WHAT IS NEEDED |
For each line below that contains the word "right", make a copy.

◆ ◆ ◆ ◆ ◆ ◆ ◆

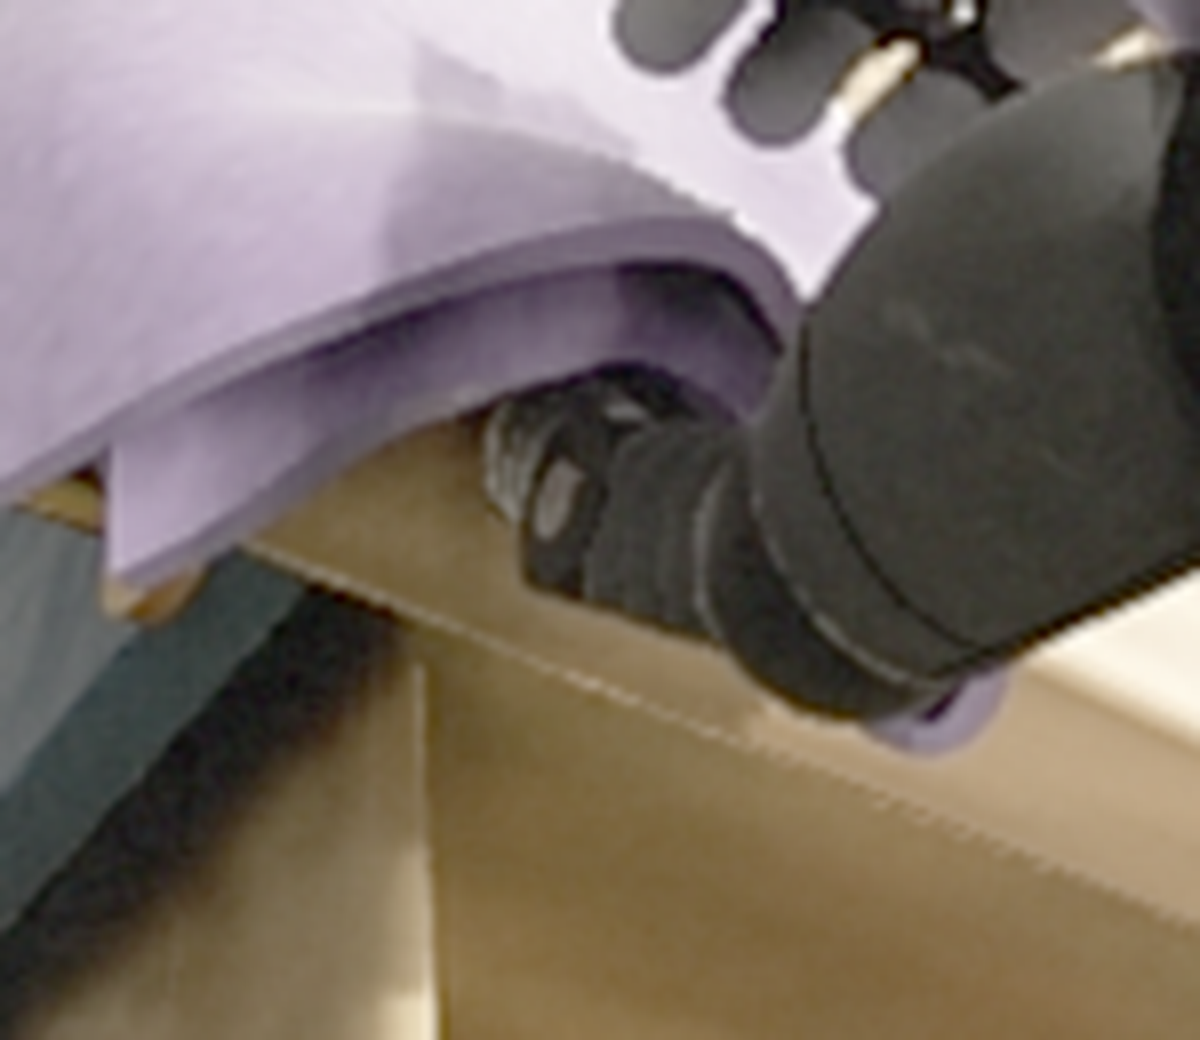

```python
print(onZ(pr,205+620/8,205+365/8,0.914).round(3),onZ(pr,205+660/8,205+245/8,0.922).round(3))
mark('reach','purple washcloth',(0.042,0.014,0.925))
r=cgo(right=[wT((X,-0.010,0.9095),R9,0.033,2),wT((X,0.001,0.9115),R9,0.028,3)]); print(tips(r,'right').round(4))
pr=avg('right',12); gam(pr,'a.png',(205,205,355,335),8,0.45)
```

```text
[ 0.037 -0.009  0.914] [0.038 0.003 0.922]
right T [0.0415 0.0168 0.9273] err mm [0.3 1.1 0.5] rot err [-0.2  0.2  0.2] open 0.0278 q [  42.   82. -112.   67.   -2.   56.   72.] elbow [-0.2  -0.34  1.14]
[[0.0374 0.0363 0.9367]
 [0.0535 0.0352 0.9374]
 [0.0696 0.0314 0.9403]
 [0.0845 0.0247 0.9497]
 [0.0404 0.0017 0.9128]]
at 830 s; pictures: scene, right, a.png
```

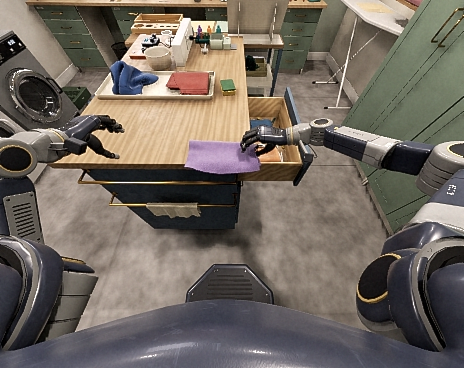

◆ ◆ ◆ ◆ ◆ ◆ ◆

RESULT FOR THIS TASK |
r=cgo(right=[wT((X,-0.010,0.9095),R9,0.033,2),wT((X,0.001,0.9115),R9,0.028,3)]); print(tips(r,'right').round(4))
pr=avg('right',12); gam(pr,'a.png',(205,205,355,335),8,0.45)
right T [0.0415 0.0168 0.9273] err mm [0.3 1.1 0.5] rot err [-0.2  0.2  0.2] open 0.0278 q [  42.   82. -112.   67.   -2.   56.   72.] elbow [-0.2  -0.34  1.14]
at 830 s; pictures: scene, right, a.png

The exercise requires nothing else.